Su rápida progresión, llamó la atención de equipos locales hasta convertirse en una de las grandes estrellas de su liga, considerada el paso previo a las competiciones profesionales, donde juega con los Cambridge Cats. "Mi récord anotación es 57 puntos, pero en muchos partidos he pasado de los 40".
Con su 1,94 metros de altura, Nicolás juega de base y escolta y destaca por su facilidad de penetración a canasta y el tiro a distancia. Unas características que le han llevado a jugar también en otras dos ligas, además de entrar en la órbita de la Federación Española de Baloncesto, que les han pedido sus estadísticas y vídeos con sus mejores jugadas. "Mi sueño sería jugar con el Real Madrid o el Barcelona en la Euroliga"
Una vida nómada
La vida de Nicolás y su familia nada tiene que envidiar a su curiosa historia deportiva. Sus padres, María Estela y Juan Alberto, dos Policías Locales de Mutxamel (Alicante), son dos apasionados de los viajes. "Por nuestros trabajos tenemos bastantes libranzas y viajábamos mucho y cada vez queríamos más y más, con viajes más largos. Vivíamos una doble vida, la de la rutina de estar en casa y la de nuestros viajes, más minimalistas y alternativos", cuenta María Estela Leiva.
Después de mucho pensarlo, decidieron poner en alquiler su casa, vender el resto de sus posesiones, pedir una excedencia y hacer una vida nómada junto con sus hijos Nicolás y Violeta, que en aquel entonces tenían 11 y 9 años. "No queríamos que se educaran en un único entorno, con una única cultura. Al final queríamos que vieran otros mundos, otras formas de vida y nuestros hijos no lo agradecen continuamente. Son dos niños muy maduros, con mucha curiosidad y lo siguen manteniendo ".
Su primera parada fue Inglaterra para que sus hijos aprendieran inglés y les pillo el Covid, lo que les obligó a alargar su estancia allí más de un año. Cuando las restricciones comenzaron a decaer, empezaron a viajar por todo el mundo. "No podíamos elegir porque todavía había fronteras cerradas".

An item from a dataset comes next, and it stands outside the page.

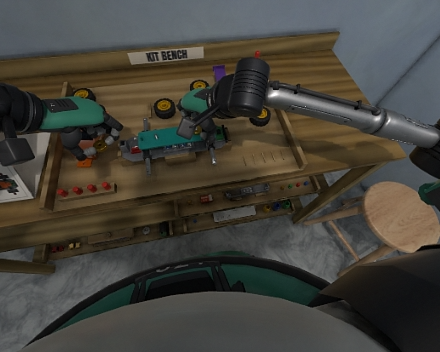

Empezaron por Marruecos y de ahí fueron a Tanzania o Zanzíbar, hasta que dieron el salto a América, donde recorrieron México y Estados Unidos. "Agotábamos el tiempo que se podía estar en los países sin visa. Viajábamos sin prisa, conociendo la cultura de cada país", explica.
Ya de vuelta en Europa visitaron diferentes países hasta que decidieron regresar a Inglaterra. "Fue nuestro hijo Nicolás el que quiso volver a Inglaterra para tener una vida más estable".
Ahora María Estela dedica su vida a sus hijos. "Les acompaño en sus estudios y en la carrera de Nicolás como jugador de baloncesto y de mi hija Violeta como cantante". Mientras, su marido Juan Alberto se ha reincorporado a su trabajo como Policía Local en Mutxamel, aunque viaja continuamente a Inglaterra para estar con la familia. "Hemos decidido seguir en Inglaterra porque pensamos que nuestros hijos tienen aquí más posibilidades de futuro que en España", asegura María Estela.